シメールは、その本体に当たります。また、クランパーは、シメールで張線するワイヤーをしっかりと掴み、張線をアシストする役割を担います。ワイヤーを掴んだ状態で、本体のハンドルを回すことで張線が可能になります。
シメールのスペックは、張線能力と掴線能力に定義されます。張線能力とは引っ張る力のことで、これが弱いと線が弛んでしまいます。掴線能力とは、対象物を掴む力のことで、この値が大きいほど太くて重い、または長い対象物を掴み続けることができます。本体についているハンドルを回すことで、人の何倍もの力でワイヤーを張ることができます。
シメールの使用用途
シメールとは、ワイヤーなどを一時的に固定するための道具です。用途としては、電設架線用、通信ケーブルなどの「張線作業」果樹園などの「棚張り」「フェンス張り」が該当します。
さらに「溶接の仮止め」「荷締め」「重量物の移動」などにも使用します。電設用シメールは、主に電力・電設・通信の「架線作業」に用いられます。園芸用シメールでは「ポールと線の架設」または「線と線の架設」に用います。
自動車用シメールは「フレームの修正・修理」「重量物の移動」に用いられます。さらには「家起・芯出し作業」などにも使用されています。
シメールの選び方
シメール本体には、サイズや荷重範囲が異なるものがあります。クランパーにも、建築用、電設用、農園用などがあり、組合わせて使用して下さい。
- 掴線器(カムラー)
引っ張る線の太さと引っ張る力によって、選定してください。主に、対象や素材によって適切な種類を選ぶ必要があります。農園でのワイヤー張りなど、最も張力が弱い部類では、5kNで掴線範囲(対象の太さ)は、1mmから10mmとなります。一方、電線張りなどは最大で、100kNで32mmまでのワイヤーを対象とするカムラーがあります。 - 張線力(耐張力)

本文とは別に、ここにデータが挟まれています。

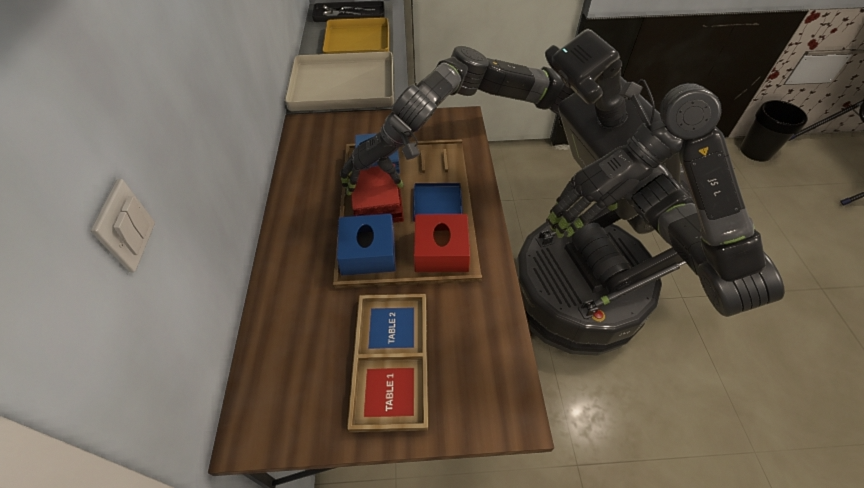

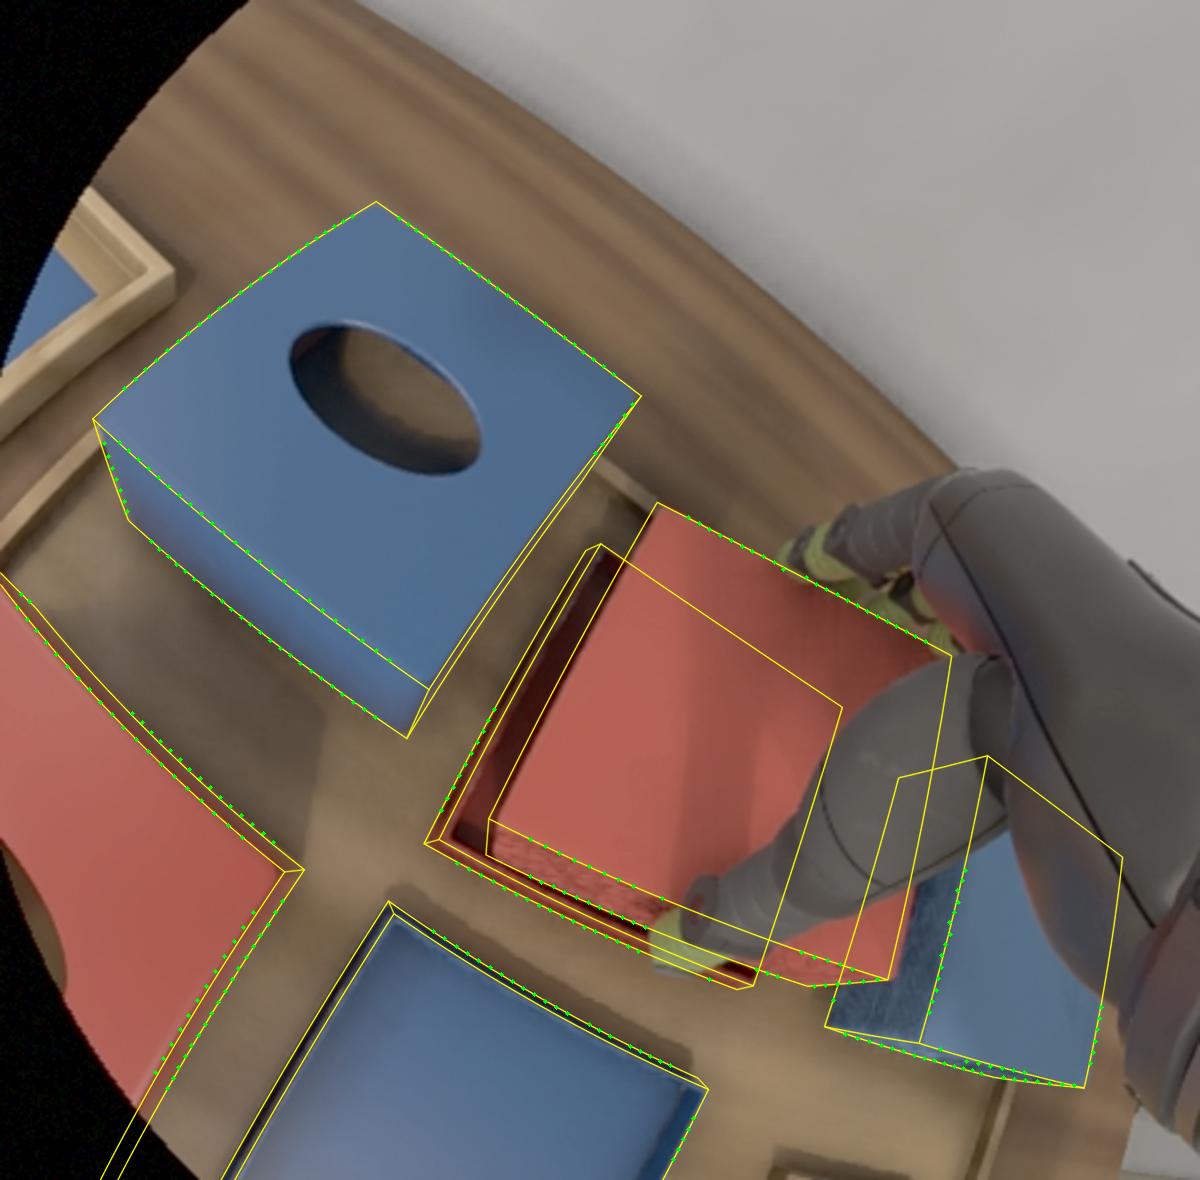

引っ張る力・持ち上げる力である、張線能力に当たります。主に「5kN」「10kN」「 15kN」仕様があり、引っ張る対象の強度に合わせて選択します。 - 巻ワイヤー
3型から5型まであります。張力の程度により分類されており、張力が弱い部類は3型、以降4型、5型と強い張力が必要な場面に適用されます。 - 巻ベルト
従来はワイヤーが巻かれていましたが、使用頻度が高いとワイヤーの素切れや乱巻きが発生し、安全性や作業性に支障が現れます。そこで改良された巻き方がベルト式で、ワイヤー巻きの懸念を解消してくれます。 - 尻手
尻手ワイヤーを引っ掛ける部位によって、形状を選択してください。一般的な形状は、鉤状のフックですが、中には、フックになっています。 - 絶縁性
電線など通電の危険性がある場合は、絶縁使用である必要があります。素材としては、ナイロン製やFRPと言われる強化プラスチックが適しています。主にハンドル材質、ロープ材質の選定で用いられています。